Julien Pouget, chef du département conjoncture de l'Insee
Le chef du département conjoncture de l’Insee revient, pour le Cercle des Epargnants sur les déterminants de l’épargne en période de forte inflation
Que nous apprend l’histoire économique au sujet du comportement des ménages français en période d’inflation ?
Julien Pouget : Le taux d’épargne des ménages dépend mécaniquement de leur revenu disponible et de leur consommation. Plusieurs paramètres économiques peuvent l’influencer : l’inflation bien sûr, mais aussi le niveau des taux d’intérêt ou encore celui du déficit public, lequel peut susciter un comportement ricardien : les ménages épargnent davantage s’ils craignent à terme des hausses d’impôt pour réduire les déficits. La démographie joue aussi car les plus âgés peuvent être moins enclins à épargner.
Si l’on regarde spécifiquement l’impact de l’inflation sur l’épargne, deux effets opposés peuvent jouer. La hausse des prix peut conduire les ménages à vouloir reconstituer leur « encaisse réelle » : ils épargnent alors davantage pour compenser l’effet de l’inflation qui réduit leur patrimoine réel. En sens inverse, les ménages peuvent préférer consommer davantage à court terme, avant que les prix n’augmentent trop, ce qui s’appelle la « fuite devant la monnaie ». En France, historiquement, l’effet d’encaisse réelle l’a plutôt emporté sur l’effet de fuite devant la monnaie.
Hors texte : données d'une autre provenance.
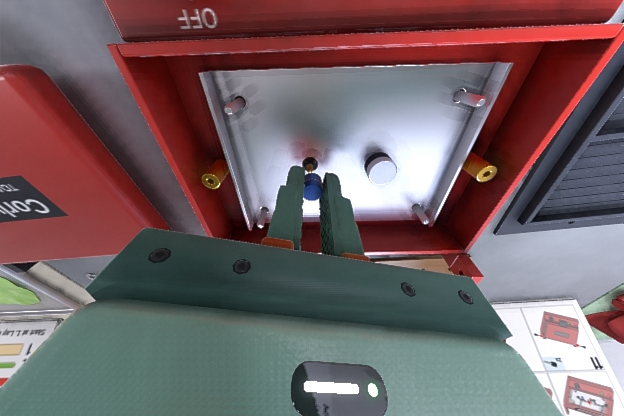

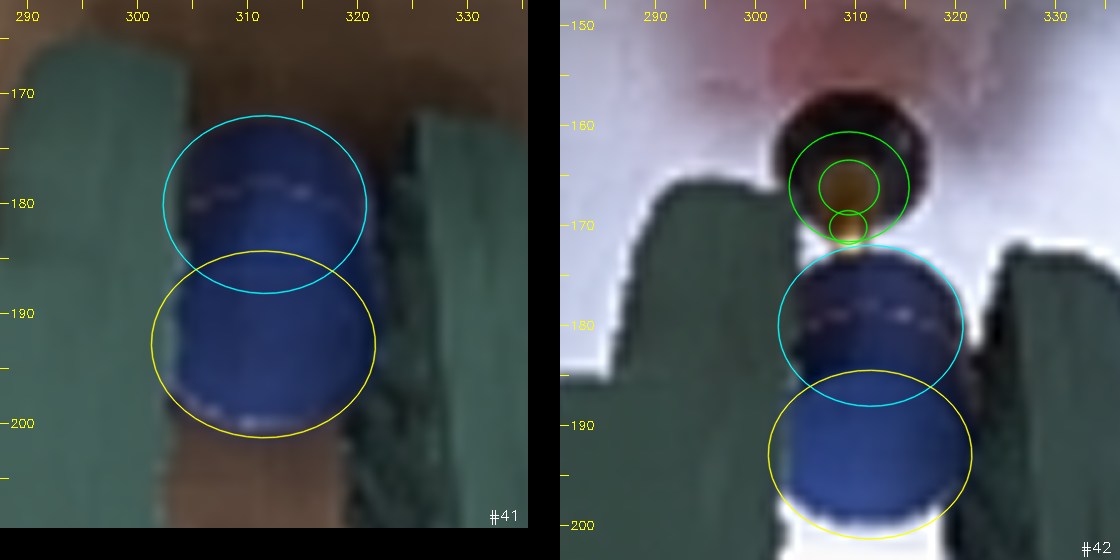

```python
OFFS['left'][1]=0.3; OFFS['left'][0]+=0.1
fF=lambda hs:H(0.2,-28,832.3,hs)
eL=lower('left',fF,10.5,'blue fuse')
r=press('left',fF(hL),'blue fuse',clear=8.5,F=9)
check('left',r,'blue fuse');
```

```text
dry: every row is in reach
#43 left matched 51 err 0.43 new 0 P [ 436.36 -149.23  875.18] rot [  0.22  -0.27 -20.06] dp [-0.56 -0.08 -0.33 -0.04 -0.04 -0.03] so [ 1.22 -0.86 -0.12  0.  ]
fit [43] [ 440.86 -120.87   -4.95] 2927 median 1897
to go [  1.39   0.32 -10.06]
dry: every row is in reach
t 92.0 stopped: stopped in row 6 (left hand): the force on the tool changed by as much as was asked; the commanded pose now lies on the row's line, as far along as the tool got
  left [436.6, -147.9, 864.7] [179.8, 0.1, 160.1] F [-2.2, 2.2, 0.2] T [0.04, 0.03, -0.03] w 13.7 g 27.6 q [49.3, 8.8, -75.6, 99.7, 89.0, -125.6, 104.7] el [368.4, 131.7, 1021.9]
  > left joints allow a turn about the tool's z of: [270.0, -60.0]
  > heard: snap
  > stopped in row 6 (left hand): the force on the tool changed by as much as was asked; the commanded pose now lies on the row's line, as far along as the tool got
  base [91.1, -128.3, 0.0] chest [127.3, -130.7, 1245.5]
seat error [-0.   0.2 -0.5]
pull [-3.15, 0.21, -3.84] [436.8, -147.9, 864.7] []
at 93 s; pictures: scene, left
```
Est-on aujourd’hui en train d’assister à ce phénomène ?
La situation est particulière pour au moins deux raisons. Tout d’abord, le niveau d’inflation – 5,8% en glissement annuel – est le plus élevé depuis 1985, ce qui rend difficile les comparaisons récentes. Par ailleurs, nous sortons d’une période marquée par une envolée inédite du taux d’épargne : pendant la crise sanitaire et en particulier les mois de confinements, le taux d’épargne avait quasiment doublé, pour s’établir à 27% au printemps 2020, contre 15% en moyenne en 2019. Depuis lors, la consommation n’est plus bridée, certains ménages ont pu commencer à utiliser ce surcroît d’épargne – en particulier les plus modestes, comme le suggère une récente étude du CAE – et le taux d’épargne global a nettement diminué.
Toutefois, à 16,7% au 1er trimestre 2022, il reste bien au-dessus de son niveau d’avant-crise. Et notre dernière enquête de conjoncture auprès des ménages montre que l’opportunité d’épargner reste jugée élevée, même si elle a un peu diminué. Cela tend à indiquer que les ménages sont plutôt dans l’idée de reconstituer leur encaisse réelle.
S’il n’y a pas d’épargne,
il n’y a plus d’investissement, ce qui pénalise bien sûr la croissance future
Quelles sont vos prévisions pour les prochains mois ?
Nous nous attendons, malgré une baisse du pouvoir d’achat, à un léger rebond de la consommation au deuxième trimestre 2022 : elle serait portée notamment par les services (hébergement-restauration, etc.) affectés par la vague Omicron au trimestre précédent. Cela conduirait à une baisse d’environ un point du taux d’épargne, à 15,6% au printemps. Puis nous anticipons pour la deuxième moitié de l’année une remontée de ce taux d’épargne, en lien avec le rebond prévu du pouvoir d’achat, résultant tout à la fois des prochaines mesures qui pourraient être prises par le gouvernement et des hausses de salaires en cours de négociation par les entreprises. Car en général, les ménages tendent à lisser l’effet sur leur consommation des fluctuations trimestrielles de leur pouvoir d’achat. Au final, le taux d’épargne s’établirait entre 16% et 17% au second semestre.
Un taux d’épargne trop élevé ne pèse-t-il pas sur la croissance, à partir d’un certain moment, car il signifie que les ménages limitent leur consommation ?
S’il n’y a pas d’épargne, il n’y a plus d’investissement, ce qui pénalise bien sûr la croissance future. Inversement, s’il y a trop d’épargne, la consommation est affaiblie, et les incitations à investir peuvent aussi en pâtir. Entre ces deux situations, il faut donc trouver le taux d’épargne qui maximise la croissance moyenne de la consommation, sur le présent mais aussi le futur.